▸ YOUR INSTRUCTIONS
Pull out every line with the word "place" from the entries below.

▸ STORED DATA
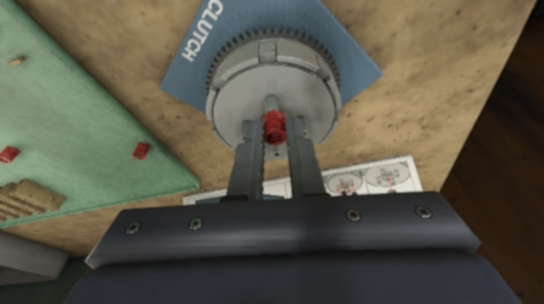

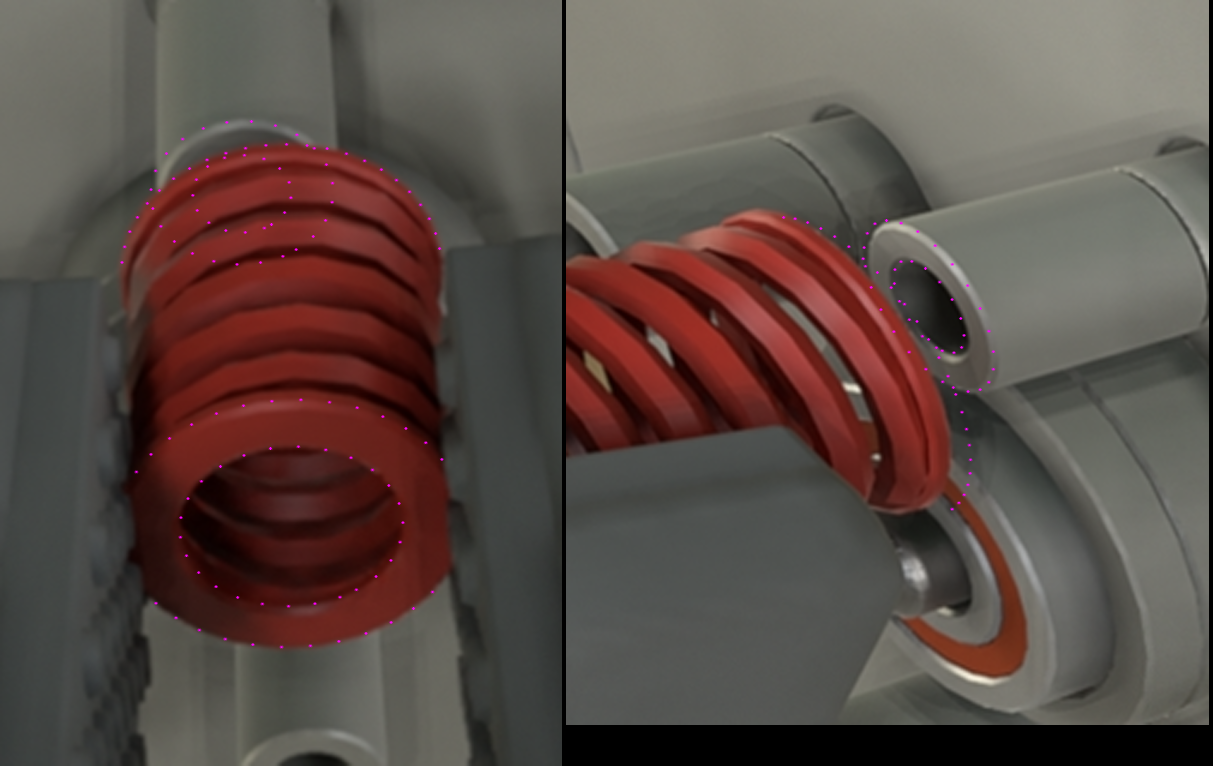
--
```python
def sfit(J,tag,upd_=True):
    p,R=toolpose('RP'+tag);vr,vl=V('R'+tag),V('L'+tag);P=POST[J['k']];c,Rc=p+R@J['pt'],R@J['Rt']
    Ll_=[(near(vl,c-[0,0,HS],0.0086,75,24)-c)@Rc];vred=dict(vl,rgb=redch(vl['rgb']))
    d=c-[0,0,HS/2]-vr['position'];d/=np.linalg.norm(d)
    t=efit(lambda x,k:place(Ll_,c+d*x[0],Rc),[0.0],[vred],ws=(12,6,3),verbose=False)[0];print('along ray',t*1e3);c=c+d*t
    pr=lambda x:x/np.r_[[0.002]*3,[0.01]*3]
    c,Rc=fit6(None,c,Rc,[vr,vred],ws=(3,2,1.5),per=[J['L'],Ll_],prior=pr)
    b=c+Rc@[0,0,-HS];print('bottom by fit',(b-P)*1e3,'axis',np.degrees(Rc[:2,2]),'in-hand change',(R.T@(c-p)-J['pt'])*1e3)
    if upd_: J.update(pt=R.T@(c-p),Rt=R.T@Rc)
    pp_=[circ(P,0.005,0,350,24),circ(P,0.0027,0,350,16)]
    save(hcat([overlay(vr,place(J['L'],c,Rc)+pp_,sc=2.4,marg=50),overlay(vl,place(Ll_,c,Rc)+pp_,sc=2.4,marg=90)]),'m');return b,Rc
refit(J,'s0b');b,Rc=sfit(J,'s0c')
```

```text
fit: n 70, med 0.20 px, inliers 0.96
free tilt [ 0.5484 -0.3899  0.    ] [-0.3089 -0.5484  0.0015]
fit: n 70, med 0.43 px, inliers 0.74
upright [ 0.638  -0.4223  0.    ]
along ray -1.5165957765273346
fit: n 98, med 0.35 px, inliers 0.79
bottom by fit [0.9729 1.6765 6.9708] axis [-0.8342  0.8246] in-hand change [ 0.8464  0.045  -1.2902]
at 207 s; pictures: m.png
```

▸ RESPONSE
    t=efit(lambda x,k:place(Ll_,c+d*x[0],Rc),[0.0],[vred],ws=(12,6,3),verbose=False)[0];print('along ray',t*1e3);c=c+d*t
    save(hcat([overlay(vr,place(J['L'],c,Rc)+pp_,sc=2.4,marg=50),overlay(vl,place(Ll_,c,Rc)+pp_,sc=2.4,marg=90)]),'m');return b,Rc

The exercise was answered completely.